I mentioned that I don’t feel any particular social pressure to take on the trappings of “grown-uppiness.” I’ll draw a line between being a “grown-up”—which comes with all the expected obligations like marriage, children, home-ownership, etc—and being an adult—living well within a dignified role in society, educating yourself so you can contribute, honoring responsibilities, having empathy, being a citizen, defining and living the life you want, and the other good stuff that makes the world get along a little better than it would otherwise. I am an adult, but I am not a grown-up. There are many, many more like me.
After thinking about it for a few days, it seems to me that the bad articles are looking for grown-ups instead of adults. Grown-up is a flavor of adulthood that’s been the dominant version for the last century or so. Grown-up is the 20th century adult. Here in the 21st century, the changes that sprung up at the end of the last are finally taking root—choices about how to live a life, educate yourself, participate in a community, and rear a family (whether that’s with a partner and kids, a network of close friends, or some combination of all that). There’s greater variety in adults, so if you have a narrow criteria, you’ll leave worrying that the world is stuck in arrested development. You might even go off and write an opinion piece for the Times.

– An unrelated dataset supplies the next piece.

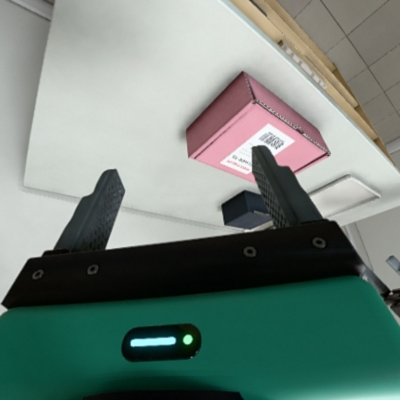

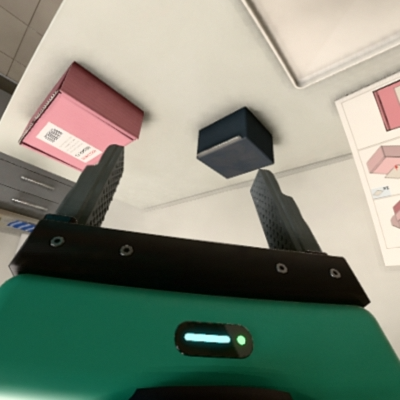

The bad articles mistake choices as requirements and requirements as choices. A few common examples I’ve seen:
- Most articles cite children as a requirement for adulthood. But between women’s reproductive rights, the pill, and a larger scientific and socially-acceptable window for child rearing, the grown-up requirement of having children is now a choice—not just of timing, but whether to have kids at all.

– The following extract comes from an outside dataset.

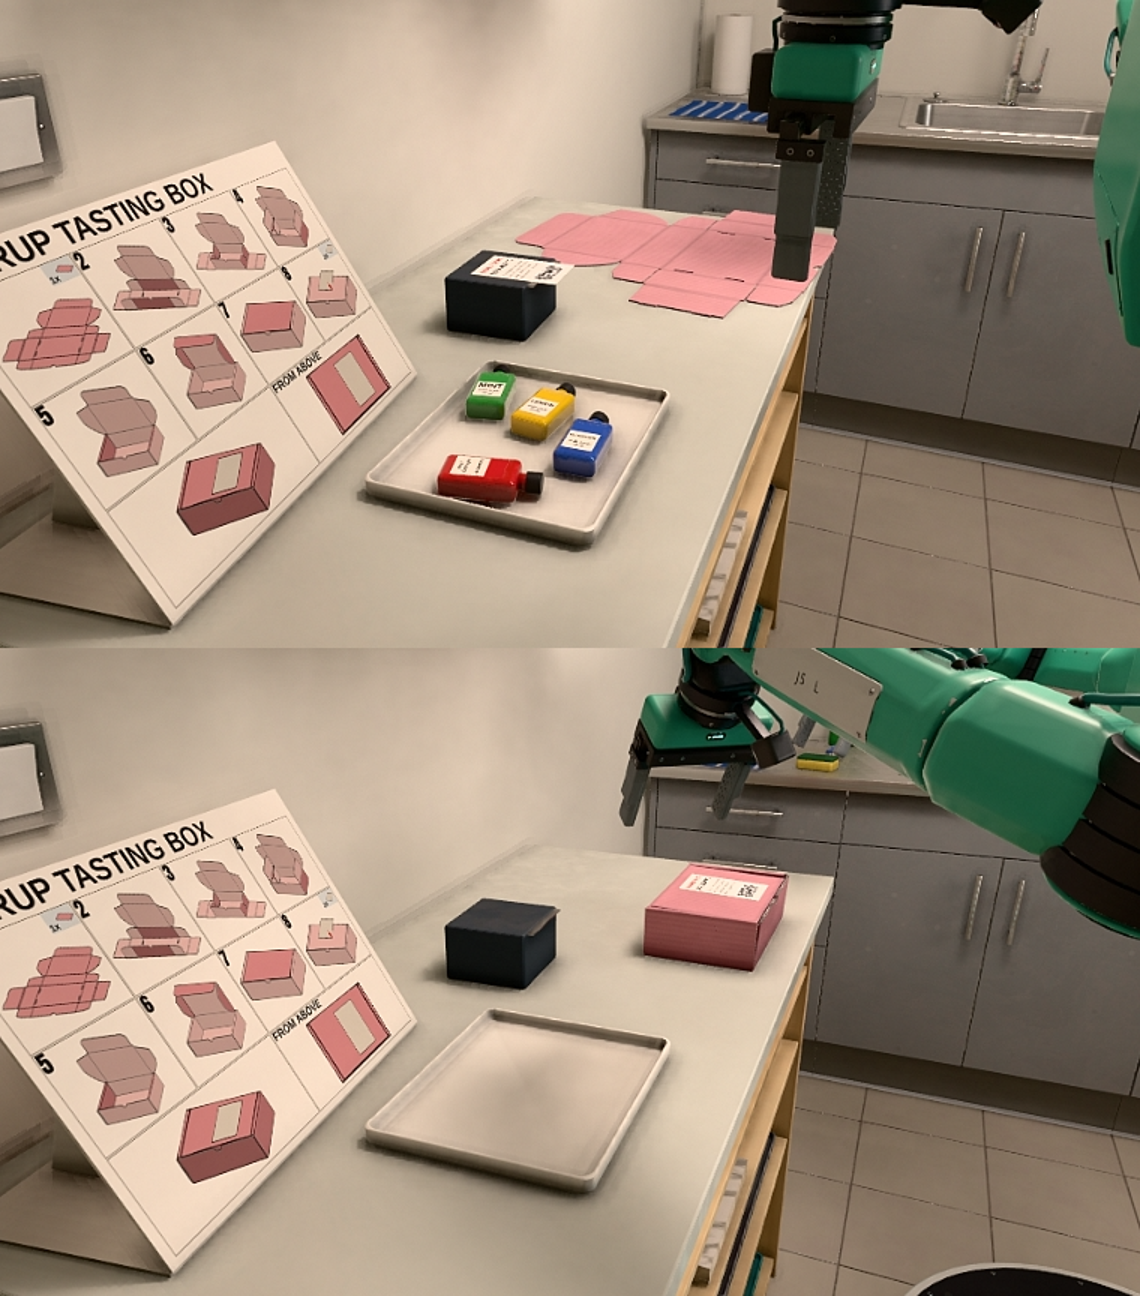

- Home-ownership is a “requirement” that is less and less likely as my generation becomes increasingly urban and property costs soar. Home-ownership is a very North American ideal, however. For example, most Germans don’t own their homes—they rent. [2]
- The older generations participate in a double speak when it comes to education: faulting my generation for not launching into careers and stable income by their 20s, while helping to produce a world that necessitates more and more formalized education for roles of diminishing consequence.

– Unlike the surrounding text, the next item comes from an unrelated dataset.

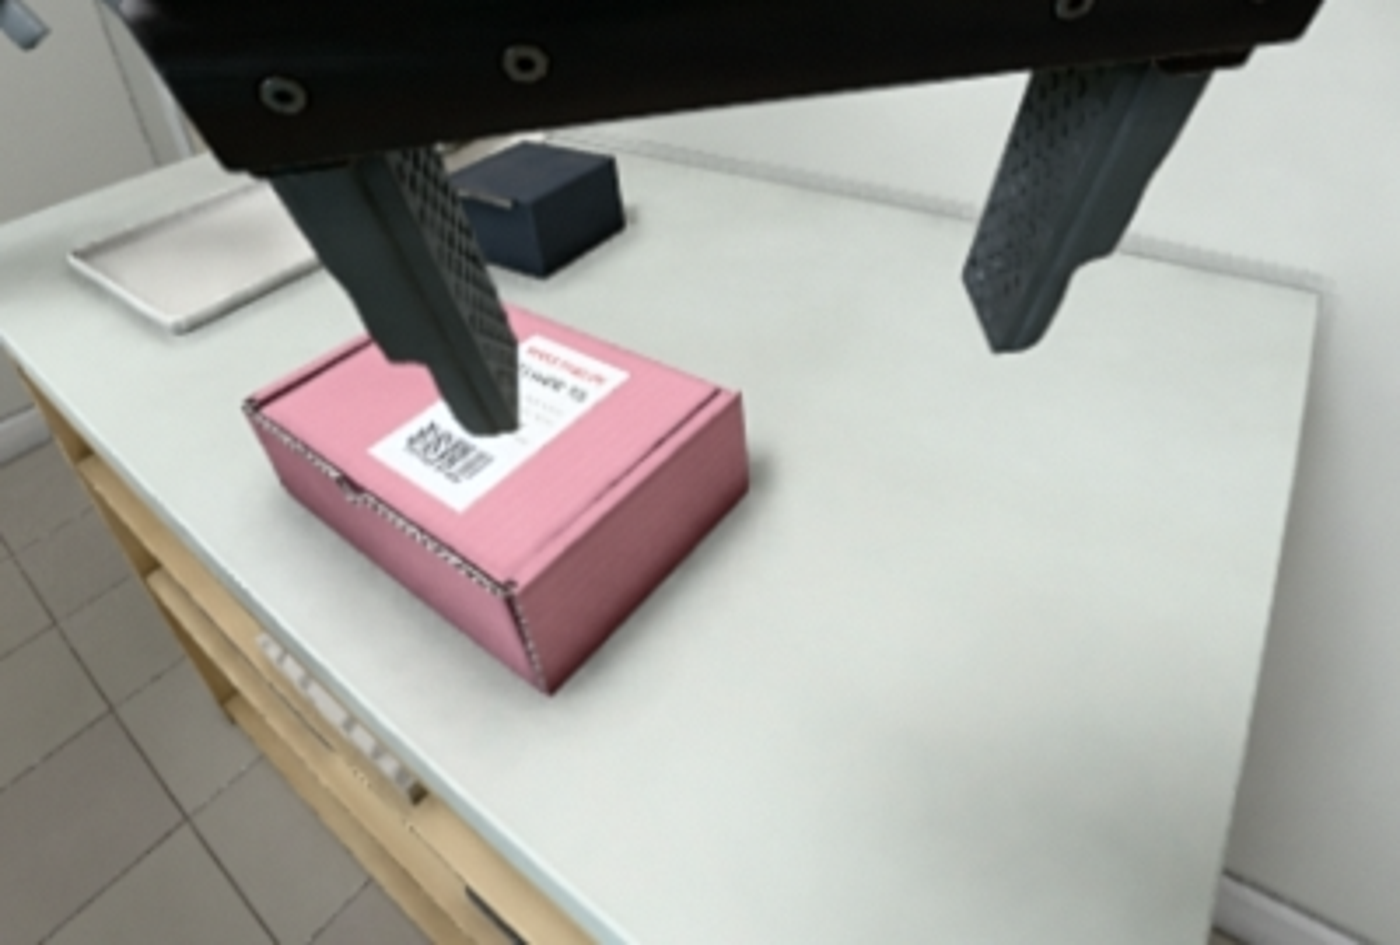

- The social pressures around becoming a “grown-up” are lessening. This doesn’t mean people aren’t becoming adults. I’m actually glad the grown-up is dying—we need the space to have versions of adulthood for people who don’t happen to be straight, white, and cis-gendered [3]. I look forward to fewer noun-based versions of adulthood (spouse, house, kids) and more verb-based visions of adulthood. The future is a lot less scary if you believe an adult is someone who wields autonomy, empathy, and responsibility with an even hand. I’ve been looking around, and come to realize that there’s just as much of that—and maybe even more—than ever before.
Yours,
F
note to designers: the following footnotes / side notes (designer to determine based on their layout):
[1] Frank Chimero is a professional designer, amateur human, and intelligent idiot. frankchimero.com
[2] Germany’s homeownership rate ranks among the lowest in the developed world, and nearly dead last in Europe, though the Swiss rent even more. Comparative data exists from 2004, the last time the OECD updated its numbers. And though those data are old, we know Germany’s homeownership rate remains quite low. It was 43% in 2013.
qz.com/167887/germany-has-one-of-the-worlds-lowest-homeownership-rates
[3] Cisgender and cissexual (often abbreviated to simply cis) describe related types of gender identity where individuals’ experiences of their own gender match the sex they were assigned at birth. Sociologists Kristen Schilt and Laurel Westbrook define cisgender as a label for “individuals who have a match between the gender they were assigned at birth, their bodies, and their personal identity” as a complement to transgender.